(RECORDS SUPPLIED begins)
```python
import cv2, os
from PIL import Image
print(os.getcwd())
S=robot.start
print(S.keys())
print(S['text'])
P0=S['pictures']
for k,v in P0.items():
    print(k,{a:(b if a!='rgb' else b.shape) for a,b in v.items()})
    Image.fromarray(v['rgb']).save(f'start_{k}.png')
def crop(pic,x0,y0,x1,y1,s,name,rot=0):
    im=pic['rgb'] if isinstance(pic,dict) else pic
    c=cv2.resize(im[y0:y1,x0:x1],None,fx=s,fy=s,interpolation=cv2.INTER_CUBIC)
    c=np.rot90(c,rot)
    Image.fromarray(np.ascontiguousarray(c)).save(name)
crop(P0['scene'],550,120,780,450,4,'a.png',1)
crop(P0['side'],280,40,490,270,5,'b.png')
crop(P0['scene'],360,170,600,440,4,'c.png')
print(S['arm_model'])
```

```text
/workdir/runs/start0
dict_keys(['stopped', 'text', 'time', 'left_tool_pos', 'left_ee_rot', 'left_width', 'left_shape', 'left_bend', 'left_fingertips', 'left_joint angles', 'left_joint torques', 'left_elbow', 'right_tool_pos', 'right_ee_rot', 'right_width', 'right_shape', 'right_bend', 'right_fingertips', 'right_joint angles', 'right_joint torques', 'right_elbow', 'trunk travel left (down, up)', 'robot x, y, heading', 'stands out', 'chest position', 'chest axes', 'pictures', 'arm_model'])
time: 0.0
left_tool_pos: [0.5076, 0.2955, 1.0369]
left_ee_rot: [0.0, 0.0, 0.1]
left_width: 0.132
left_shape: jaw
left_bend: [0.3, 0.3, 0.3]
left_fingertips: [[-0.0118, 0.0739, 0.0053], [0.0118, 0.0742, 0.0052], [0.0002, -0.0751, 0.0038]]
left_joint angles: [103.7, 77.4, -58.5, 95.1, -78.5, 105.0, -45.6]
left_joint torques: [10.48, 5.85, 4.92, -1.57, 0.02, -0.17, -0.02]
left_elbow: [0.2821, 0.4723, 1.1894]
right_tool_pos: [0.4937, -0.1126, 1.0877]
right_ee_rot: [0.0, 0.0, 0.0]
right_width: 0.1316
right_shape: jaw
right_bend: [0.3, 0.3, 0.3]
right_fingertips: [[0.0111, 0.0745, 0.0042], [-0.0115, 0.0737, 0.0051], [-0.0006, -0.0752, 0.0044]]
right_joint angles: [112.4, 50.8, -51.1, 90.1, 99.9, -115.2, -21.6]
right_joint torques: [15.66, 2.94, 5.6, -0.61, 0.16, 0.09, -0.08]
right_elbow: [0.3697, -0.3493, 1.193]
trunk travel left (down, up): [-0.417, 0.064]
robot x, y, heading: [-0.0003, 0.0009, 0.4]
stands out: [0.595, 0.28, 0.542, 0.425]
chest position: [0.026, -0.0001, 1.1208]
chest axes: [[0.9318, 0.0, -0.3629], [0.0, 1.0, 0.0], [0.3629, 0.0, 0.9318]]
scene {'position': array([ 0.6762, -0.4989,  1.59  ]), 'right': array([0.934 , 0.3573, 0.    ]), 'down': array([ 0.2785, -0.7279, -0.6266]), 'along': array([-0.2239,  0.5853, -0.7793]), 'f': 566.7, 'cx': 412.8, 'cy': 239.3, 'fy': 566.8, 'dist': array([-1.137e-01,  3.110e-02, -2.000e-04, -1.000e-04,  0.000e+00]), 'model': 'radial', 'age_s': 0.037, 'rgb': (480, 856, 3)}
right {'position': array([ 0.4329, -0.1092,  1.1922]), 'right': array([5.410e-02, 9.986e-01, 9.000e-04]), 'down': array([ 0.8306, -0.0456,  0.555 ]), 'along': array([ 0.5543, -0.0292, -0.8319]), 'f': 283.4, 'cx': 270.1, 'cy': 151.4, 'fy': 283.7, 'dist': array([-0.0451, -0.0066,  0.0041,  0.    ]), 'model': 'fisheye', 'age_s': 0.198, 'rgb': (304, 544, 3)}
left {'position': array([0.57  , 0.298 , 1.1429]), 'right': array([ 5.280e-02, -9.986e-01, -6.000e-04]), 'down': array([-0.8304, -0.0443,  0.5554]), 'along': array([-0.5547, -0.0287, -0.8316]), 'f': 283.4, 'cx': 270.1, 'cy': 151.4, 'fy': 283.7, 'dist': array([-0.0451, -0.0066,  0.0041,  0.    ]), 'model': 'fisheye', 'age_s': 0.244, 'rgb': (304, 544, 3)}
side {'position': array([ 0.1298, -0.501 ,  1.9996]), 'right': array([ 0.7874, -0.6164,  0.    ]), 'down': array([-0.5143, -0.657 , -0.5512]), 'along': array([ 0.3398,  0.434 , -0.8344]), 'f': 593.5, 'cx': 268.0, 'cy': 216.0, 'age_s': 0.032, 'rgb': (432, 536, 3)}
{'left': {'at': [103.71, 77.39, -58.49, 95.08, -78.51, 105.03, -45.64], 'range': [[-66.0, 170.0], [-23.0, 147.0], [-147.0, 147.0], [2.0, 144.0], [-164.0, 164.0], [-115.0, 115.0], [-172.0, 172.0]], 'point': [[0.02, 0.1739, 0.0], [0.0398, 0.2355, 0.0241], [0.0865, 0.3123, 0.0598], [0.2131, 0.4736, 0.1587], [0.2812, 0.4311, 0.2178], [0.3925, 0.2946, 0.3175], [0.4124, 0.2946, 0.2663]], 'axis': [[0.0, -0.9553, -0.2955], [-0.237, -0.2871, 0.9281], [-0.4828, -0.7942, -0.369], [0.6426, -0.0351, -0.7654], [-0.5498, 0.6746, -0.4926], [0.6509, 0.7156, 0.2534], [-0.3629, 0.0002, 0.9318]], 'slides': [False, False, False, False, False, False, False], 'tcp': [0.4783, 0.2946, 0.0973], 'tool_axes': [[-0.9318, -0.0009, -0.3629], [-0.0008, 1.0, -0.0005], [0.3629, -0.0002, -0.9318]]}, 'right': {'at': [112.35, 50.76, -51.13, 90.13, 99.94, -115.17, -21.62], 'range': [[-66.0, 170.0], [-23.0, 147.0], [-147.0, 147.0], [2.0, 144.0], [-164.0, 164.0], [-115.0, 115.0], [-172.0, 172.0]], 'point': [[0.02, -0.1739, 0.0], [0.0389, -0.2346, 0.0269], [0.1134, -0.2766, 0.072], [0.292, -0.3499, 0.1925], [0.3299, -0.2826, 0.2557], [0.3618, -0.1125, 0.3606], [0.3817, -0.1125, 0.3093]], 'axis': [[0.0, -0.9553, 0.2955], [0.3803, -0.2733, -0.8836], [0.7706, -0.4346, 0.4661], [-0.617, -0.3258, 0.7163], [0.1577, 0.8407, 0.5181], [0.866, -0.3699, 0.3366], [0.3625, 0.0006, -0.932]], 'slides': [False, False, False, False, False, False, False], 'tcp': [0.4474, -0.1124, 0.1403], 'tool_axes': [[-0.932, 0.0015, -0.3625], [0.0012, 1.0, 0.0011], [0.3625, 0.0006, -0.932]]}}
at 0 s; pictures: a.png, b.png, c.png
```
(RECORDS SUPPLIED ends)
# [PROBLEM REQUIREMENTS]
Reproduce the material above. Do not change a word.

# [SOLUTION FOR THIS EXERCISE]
```python
import cv2, os
from PIL import Image
print(os.getcwd())
S=robot.start
print(S.keys())
print(S['text'])
P0=S['pictures']
for k,v in P0.items():
    print(k,{a:(b if a!='rgb' else b.shape) for a,b in v.items()})
    Image.fromarray(v['rgb']).save(f'start_{k}.png')
def crop(pic,x0,y0,x1,y1,s,name,rot=0):
    im=pic['rgb'] if isinstance(pic,dict) else pic
    c=cv2.resize(im[y0:y1,x0:x1],None,fx=s,fy=s,interpolation=cv2.INTER_CUBIC)
    c=np.rot90(c,rot)
    Image.fromarray(np.ascontiguousarray(c)).save(name)
crop(P0['scene'],550,120,780,450,4,'a.png',1)
crop(P0['side'],280,40,490,270,5,'b.png')
crop(P0['scene'],360,170,600,440,4,'c.png')
print(S['arm_model'])
```

```text
/workdir/runs/start0
dict_keys(['stopped', 'text', 'time', 'left_tool_pos', 'left_ee_rot', 'left_width', 'left_shape', 'left_bend', 'left_fingertips', 'left_joint angles', 'left_joint torques', 'left_elbow', 'right_tool_pos', 'right_ee_rot', 'right_width', 'right_shape', 'right_bend', 'right_fingertips', 'right_joint angles', 'right_joint torques', 'right_elbow', 'trunk travel left (down, up)', 'robot x, y, heading', 'stands out', 'chest position', 'chest axes', 'pictures', 'arm_model'])
time: 0.0
left_tool_pos: [0.5076, 0.2955, 1.0369]
left_ee_rot: [0.0, 0.0, 0.1]
left_width: 0.132
left_shape: jaw
left_bend: [0.3, 0.3, 0.3]
left_fingertips: [[-0.0118, 0.0739, 0.0053], [0.0118, 0.0742, 0.0052], [0.0002, -0.0751, 0.0038]]
left_joint angles: [103.7, 77.4, -58.5, 95.1, -78.5, 105.0, -45.6]
left_joint torques: [10.48, 5.85, 4.92, -1.57, 0.02, -0.17, -0.02]
left_elbow: [0.2821, 0.4723, 1.1894]
right_tool_pos: [0.4937, -0.1126, 1.0877]
right_ee_rot: [0.0, 0.0, 0.0]
right_width: 0.1316
right_shape: jaw
right_bend: [0.3, 0.3, 0.3]
right_fingertips: [[0.0111, 0.0745, 0.0042], [-0.0115, 0.0737, 0.0051], [-0.0006, -0.0752, 0.0044]]
right_joint angles: [112.4, 50.8, -51.1, 90.1, 99.9, -115.2, -21.6]
right_joint torques: [15.66, 2.94, 5.6, -0.61, 0.16, 0.09, -0.08]
right_elbow: [0.3697, -0.3493, 1.193]
trunk travel left (down, up): [-0.417, 0.064]
robot x, y, heading: [-0.0003, 0.0009, 0.4]
stands out: [0.595, 0.28, 0.542, 0.425]
chest position: [0.026, -0.0001, 1.1208]
chest axes: [[0.9318, 0.0, -0.3629], [0.0, 1.0, 0.0], [0.3629, 0.0, 0.9318]]
scene {'position': array([ 0.6762, -0.4989,  1.59  ]), 'right': array([0.934 , 0.3573, 0.    ]), 'down': array([ 0.2785, -0.7279, -0.6266]), 'along': array([-0.2239,  0.5853, -0.7793]), 'f': 566.7, 'cx': 412.8, 'cy': 239.3, 'fy': 566.8, 'dist': array([-1.137e-01,  3.110e-02, -2.000e-04, -1.000e-04,  0.000e+00]), 'model': 'radial', 'age_s': 0.037, 'rgb': (480, 856, 3)}
right {'position': array([ 0.4329, -0.1092,  1.1922]), 'right': array([5.410e-02, 9.986e-01, 9.000e-04]), 'down': array([ 0.8306, -0.0456,  0.555 ]), 'along': array([ 0.5543, -0.0292, -0.8319]), 'f': 283.4, 'cx': 270.1, 'cy': 151.4, 'fy': 283.7, 'dist': array([-0.0451, -0.0066,  0.0041,  0.    ]), 'model': 'fisheye', 'age_s': 0.198, 'rgb': (304, 544, 3)}
left {'position': array([0.57  , 0.298 , 1.1429]), 'right': array([ 5.280e-02, -9.986e-01, -6.000e-04]), 'down': array([-0.8304, -0.0443,  0.5554]), 'along': array([-0.5547, -0.0287, -0.8316]), 'f': 283.4, 'cx': 270.1, 'cy': 151.4, 'fy': 283.7, 'dist': array([-0.0451, -0.0066,  0.0041,  0.    ]), 'model': 'fisheye', 'age_s': 0.244, 'rgb': (304, 544, 3)}
side {'position': array([ 0.1298, -0.501 ,  1.9996]), 'right': array([ 0.7874, -0.6164,  0.    ]), 'down': array([-0.5143, -0.657 , -0.5512]), 'along': array([ 0.3398,  0.434 , -0.8344]), 'f': 593.5, 'cx': 268.0, 'cy': 216.0, 'age_s': 0.032, 'rgb': (432, 536, 3)}
{'left': {'at': [103.71, 77.39, -58.49, 95.08, -78.51, 105.03, -45.64], 'range': [[-66.0, 170.0], [-23.0, 147.0], [-147.0, 147.0], [2.0, 144.0], [-164.0, 164.0], [-115.0, 115.0], [-172.0, 172.0]], 'point': [[0.02, 0.1739, 0.0], [0.0398, 0.2355, 0.0241], [0.0865, 0.3123, 0.0598], [0.2131, 0.4736, 0.1587], [0.2812, 0.4311, 0.2178], [0.3925, 0.2946, 0.3175], [0.4124, 0.2946, 0.2663]], 'axis': [[0.0, -0.9553, -0.2955], [-0.237, -0.2871, 0.9281], [-0.4828, -0.7942, -0.369], [0.6426, -0.0351, -0.7654], [-0.5498, 0.6746, -0.4926], [0.6509, 0.7156, 0.2534], [-0.3629, 0.0002, 0.9318]], 'slides': [False, False, False, False, False, False, False], 'tcp': [0.4783, 0.2946, 0.0973], 'tool_axes': [[-0.9318, -0.0009, -0.3629], [-0.0008, 1.0, -0.0005], [0.3629, -0.0002, -0.9318]]}, 'right': {'at': [112.35, 50.76, -51.13, 90.13, 99.94, -115.17, -21.62], 'range': [[-66.0, 170.0], [-23.0, 147.0], [-147.0, 147.0], [2.0, 144.0], [-164.0, 164.0], [-115.0, 115.0], [-172.0, 172.0]], 'point': [[0.02, -0.1739, 0.0], [0.0389, -0.2346, 0.0269], [0.1134, -0.2766, 0.072], [0.292, -0.3499, 0.1925], [0.3299, -0.2826, 0.2557], [0.3618, -0.1125, 0.3606], [0.3817, -0.1125, 0.3093]], 'axis': [[0.0, -0.9553, 0.2955], [0.3803, -0.2733, -0.8836], [0.7706, -0.4346, 0.4661], [-0.617, -0.3258, 0.7163], [0.1577, 0.8407, 0.5181], [0.866, -0.3699, 0.3366], [0.3625, 0.0006, -0.932]], 'slides': [False, False, False, False, False, False, False], 'tcp': [0.4474, -0.1124, 0.1403], 'tool_axes': [[-0.932, 0.0015, -0.3625], [0.0012, 1.0, 0.0011], [0.3625, 0.0006, -0.932]]}}
at 0 s; pictures: a.png, b.png, c.png
```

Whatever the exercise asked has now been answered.